Кайзер стал получать в необходимом ему количестве ром, табак и пудинг. В порядке компенсации он стал давать уроки игры на аккордеоне Роббинсу, быстро начавшему делать заметные успехи.
— Вместо того чтобы быть на побегушках, вы вполне могли стать бродячим музыкантом, — сказал ему однажды Арнольд.
— По праздникам, а нередко и по воскресеньям, я играл в небольших ресторанах за городской чертой. Должен сознаться, что зарабатывал я весьма прилично.

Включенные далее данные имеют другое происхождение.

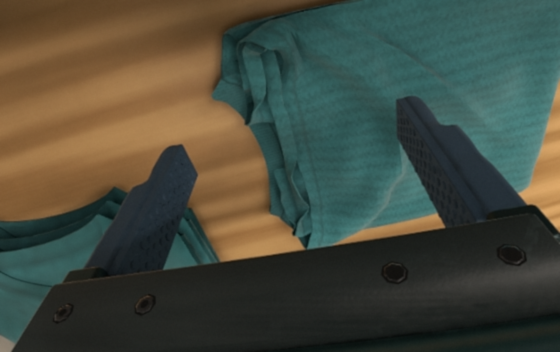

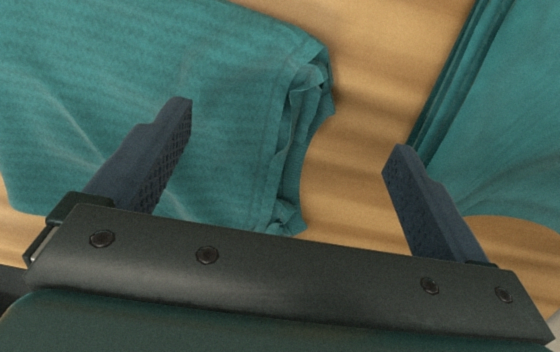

— Так почему вы не остались в Германии? Три месяца каталажки — это совсем не страшно, какого черта вы испугались?
Фриц смутился:
— Если честно, то это были шесть месяцев, капитан.
Этим же вечером он, воспылав доверием, признался мне, что в действительности он схлопотал целых два года. Но попросил ни в коем случае не передавать эти сведения капитану.
— Я тогда рискую лишиться его дружеского отношения ко мне, — сказал он.
Наконец мы пришли в Галифакс.
Весь первый день, как всегда бывает в порту, мы крутились, как белки в колесе.
На следующий день меня вызвал Арнольд.
— Приведите ко мне Кайзера, — сказал он. — Мне очень жаль, но я должен передать беднягу портовым властям. Увы, таков закон. Я ничего не могу изменить.
Сколько я ни блуждал по всем закоулкам нашего судна, я так и не смог найти Кайзера.
Тогда капитан вызвал Роббинса.
— Слушай, Робб, я скорее готов превратиться в трюмную крысу, чем поверить, что ты не помог Фрицу незаметно смыться с «Фульмара», — сказал он строгим голосом.